Another study conducted by the group, which has not yet been published, also showed that the technique would help reduce the number of cigarettes a person consumes a day. Although these investigations show that the technique is promising, to prove its effectiveness it is still necessary to submit it to more rigorous research, such as randomized and controlled trials.

“When I talk about punishment smoking, a lot of patients stop and think, ‘Gee, doesn’t that make sense?'” Scholz reports. “In a way, we give autonomy to the patient and do not determine that he is prohibited from smoking, which can almost represent a death sentence for some”, he believes.

Finally, the doctor points out that many people do not even know that smoking is a chronic disease and have a scientifically validated treatment protocol.

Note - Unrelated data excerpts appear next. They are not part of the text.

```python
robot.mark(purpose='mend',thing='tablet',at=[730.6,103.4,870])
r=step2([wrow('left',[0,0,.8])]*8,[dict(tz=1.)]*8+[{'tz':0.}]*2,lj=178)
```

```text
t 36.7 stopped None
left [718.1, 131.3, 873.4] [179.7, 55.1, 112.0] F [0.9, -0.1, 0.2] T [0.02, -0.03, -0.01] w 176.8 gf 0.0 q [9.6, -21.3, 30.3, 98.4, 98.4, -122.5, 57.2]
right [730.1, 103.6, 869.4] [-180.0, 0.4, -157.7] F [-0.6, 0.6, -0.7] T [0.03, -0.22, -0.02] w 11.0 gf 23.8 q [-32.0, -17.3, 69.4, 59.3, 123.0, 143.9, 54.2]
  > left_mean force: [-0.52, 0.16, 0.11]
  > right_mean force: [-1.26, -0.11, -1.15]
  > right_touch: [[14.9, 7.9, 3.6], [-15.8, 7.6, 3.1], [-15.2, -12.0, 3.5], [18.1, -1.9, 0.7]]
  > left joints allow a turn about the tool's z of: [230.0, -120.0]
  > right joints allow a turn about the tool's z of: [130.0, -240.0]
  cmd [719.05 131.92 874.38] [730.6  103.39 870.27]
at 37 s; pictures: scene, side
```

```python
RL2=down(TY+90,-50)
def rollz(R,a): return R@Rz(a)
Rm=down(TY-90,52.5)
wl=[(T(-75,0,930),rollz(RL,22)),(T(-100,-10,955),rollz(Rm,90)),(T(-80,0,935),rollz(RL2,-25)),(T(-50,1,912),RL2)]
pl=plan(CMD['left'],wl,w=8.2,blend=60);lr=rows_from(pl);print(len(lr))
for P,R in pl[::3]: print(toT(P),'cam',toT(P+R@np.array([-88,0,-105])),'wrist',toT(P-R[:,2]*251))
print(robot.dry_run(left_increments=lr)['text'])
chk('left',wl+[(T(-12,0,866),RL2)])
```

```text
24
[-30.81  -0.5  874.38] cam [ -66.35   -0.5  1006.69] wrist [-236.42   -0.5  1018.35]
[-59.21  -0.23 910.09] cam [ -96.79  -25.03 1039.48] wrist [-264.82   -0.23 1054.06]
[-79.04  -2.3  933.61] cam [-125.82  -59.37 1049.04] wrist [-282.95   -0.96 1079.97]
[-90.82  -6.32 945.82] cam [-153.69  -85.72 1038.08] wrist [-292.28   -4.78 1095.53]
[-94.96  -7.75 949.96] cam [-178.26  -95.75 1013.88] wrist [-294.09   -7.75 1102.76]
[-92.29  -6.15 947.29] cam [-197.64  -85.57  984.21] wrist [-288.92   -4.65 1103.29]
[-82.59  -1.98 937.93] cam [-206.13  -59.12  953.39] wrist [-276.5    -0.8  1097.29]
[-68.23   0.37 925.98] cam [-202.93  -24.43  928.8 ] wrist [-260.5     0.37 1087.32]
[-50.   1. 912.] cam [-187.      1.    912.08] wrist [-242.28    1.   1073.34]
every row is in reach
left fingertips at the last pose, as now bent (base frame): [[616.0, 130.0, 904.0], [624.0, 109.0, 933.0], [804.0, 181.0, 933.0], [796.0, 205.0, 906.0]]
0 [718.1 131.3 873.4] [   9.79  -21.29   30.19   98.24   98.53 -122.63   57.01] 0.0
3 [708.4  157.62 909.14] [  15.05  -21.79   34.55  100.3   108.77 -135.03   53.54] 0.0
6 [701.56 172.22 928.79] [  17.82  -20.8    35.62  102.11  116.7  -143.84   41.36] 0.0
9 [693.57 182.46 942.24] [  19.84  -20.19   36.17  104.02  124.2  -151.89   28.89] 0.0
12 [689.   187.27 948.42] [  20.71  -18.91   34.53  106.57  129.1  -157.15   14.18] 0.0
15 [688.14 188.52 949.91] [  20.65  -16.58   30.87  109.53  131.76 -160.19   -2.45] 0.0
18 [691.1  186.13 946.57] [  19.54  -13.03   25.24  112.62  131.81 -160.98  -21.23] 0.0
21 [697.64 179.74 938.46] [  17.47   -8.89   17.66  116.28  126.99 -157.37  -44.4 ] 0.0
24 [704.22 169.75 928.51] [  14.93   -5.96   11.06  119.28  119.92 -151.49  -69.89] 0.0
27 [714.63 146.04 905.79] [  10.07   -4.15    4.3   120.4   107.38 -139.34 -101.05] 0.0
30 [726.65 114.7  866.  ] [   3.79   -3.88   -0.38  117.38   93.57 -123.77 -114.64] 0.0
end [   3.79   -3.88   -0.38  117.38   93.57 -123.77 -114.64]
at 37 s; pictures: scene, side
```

“Many think that quitting smoking only involves willpower, and that’s not the case”, he explains. “Of course motivation is important, but we have other resources,” she adds. “And the person does not need to wait for the cigarette to cause a health problem to seek help”, concludes the cardiologist.

The WHO (World Health Organization) estimates that tobacco causes more than 8 million deaths every year.

The use of this substance contributes to the development of more than 15 different types of cancer, in addition to being related to heart attack, stroke, chronic obstructive pulmonary disease (COPD), tuberculosis, respiratory infections, stomach and intestinal ulcers. , sexual impotence, infertility and cataracts.

The Inca (National Cancer Institute) estimates that 443 Brazilians die every day because of smoking. Every year, 161,000 cigarette-related deaths could be avoided in the country.

BAT Brasil stated in a note that “Anvisa, by keeping the issue on the regulatory agenda, will continue to evaluate the scientific evidence that substantiated the decision of about 80 countries that have already regulated these products. In addition, Anvisa’s board expressed its great concern with the illegal market for electronic cigarettes in Brazil, which continues to grow, supplied by smuggled products and without any sanitary control.”

The company also says that “adequate regulation would guarantee millions of adult consumers of electronic cigarettes in Brazil access to the legal product, with known composition and origin, quality parameters, inspection and sanitary monitoring.”